The turn of the century brought the substantial growth that gave Birmingham the nickname "The Magic City" as the downtown area developed from a low-rise commercial and residential district into a busy grid of neoclassical midrise and highrise buildings and busy streetcar lines. Between 1902 and 1912 four large office buildings were constructed at the intersection of 20th Street, the central north-south spine of the city, and 1st Avenue North, which connected the warehouses and industrial facilities stretching along the east-west railroad corridor. This impressive group of early skyscrapers was nicknamed "The Heaviest Corner on Earth."

The Great Depression hit Birmingham especially hard as sources of capital that were fueling the city's growth rapidly dried up at the same time that farm laborers, driven off the land, made their way to the city in search of work. New Deal programs made important contributions to the city's infrastructure and artistic legacy, including such key improvements as Vulcan's tower and Oak Mountain State Park.

The wartime demand for steel and the post-war building boom gave Birmingham a rapid return to prosperity. Manufacturing diversified beyond the production of raw materials and several major cultural institutions, such as the Birmingham Museum of Art were able to expand their scope.

In the 1950s and '60s Birmingham received national and international attention as a center of the civil rights struggle for African-Americans. The city was given the derisive nickname Bombingham because of a string of racially motivated bombings that took place during this time. A watershed in the civil rights movement occurred in 1963 when Martin Luther King, Jr., imprisoned for having taken part in a nonviolent protest, wrote the now famous Letter from Birmingham Jail, a defining treatise in his cause against segregation. Birmingham is also known for a bombing which occurred later that year, in which four black girls were killed by a bomb planted at the 16th Street Baptist Church. The event would inspire the African-American poet Dudley Randall's opus, "The Ballad of Birmingham."

In the 1970s urban renewal efforts focused around the development of the University of Alabama at Birmingham, which developed into a major medical and research center. In 1971 Birmingham celebrated its centennial with a round of public works improvements, including the upgrading of Vulcan Park. Birmingham's banking institutions enjoyed considerable growth as well and new skyscrapers started to appear in the city center for the first time since the 1920s. These projects helped the city's economy to diversify, but did not prevent the exodus of many of the city's residents to independent suburbs. In 1979 Birmingham elected Dr. Richard Arrington Jr. as its first African-American mayor.

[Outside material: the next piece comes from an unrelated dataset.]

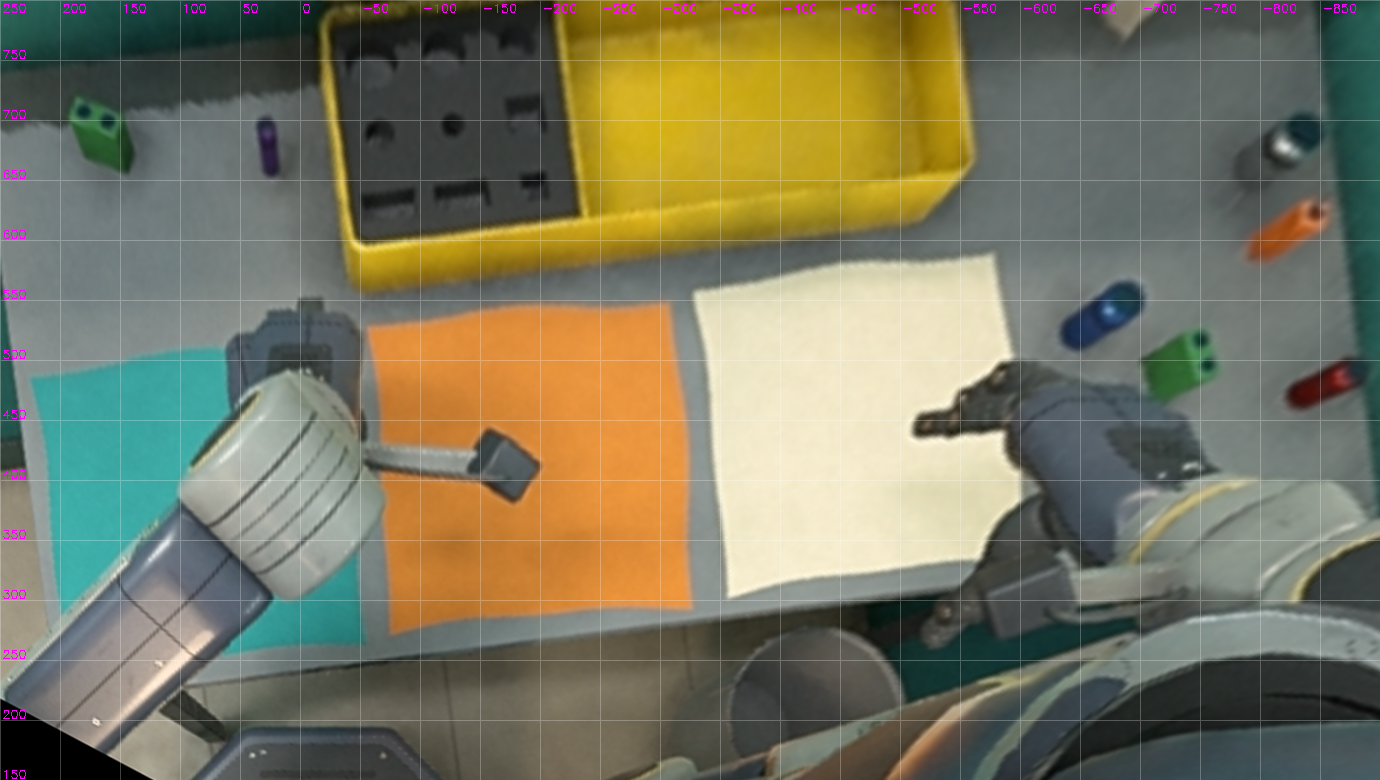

The population inside Birmingham's city limits has fallen over the past few decades. From 340,887 in 1960, the population was down to 242,820 in 2000, a loss of about 29 percent. However, the growth of Birmingham's suburbs over that same period has kept the metropolitan population growing.

Today [2007], Birmingham has begun to experience a bit of a rebirth. Currently there are hundreds of millions of dollars being invested in reconstructing the downtown area into a 24-hour mixed-use district. The market for downtown lofts and condominiums has mushroomed while restaurant, retail and cultural options are beginning to sprout up. In 2006 the visitors bureau selected "the diverse city" as a new tagline for the city.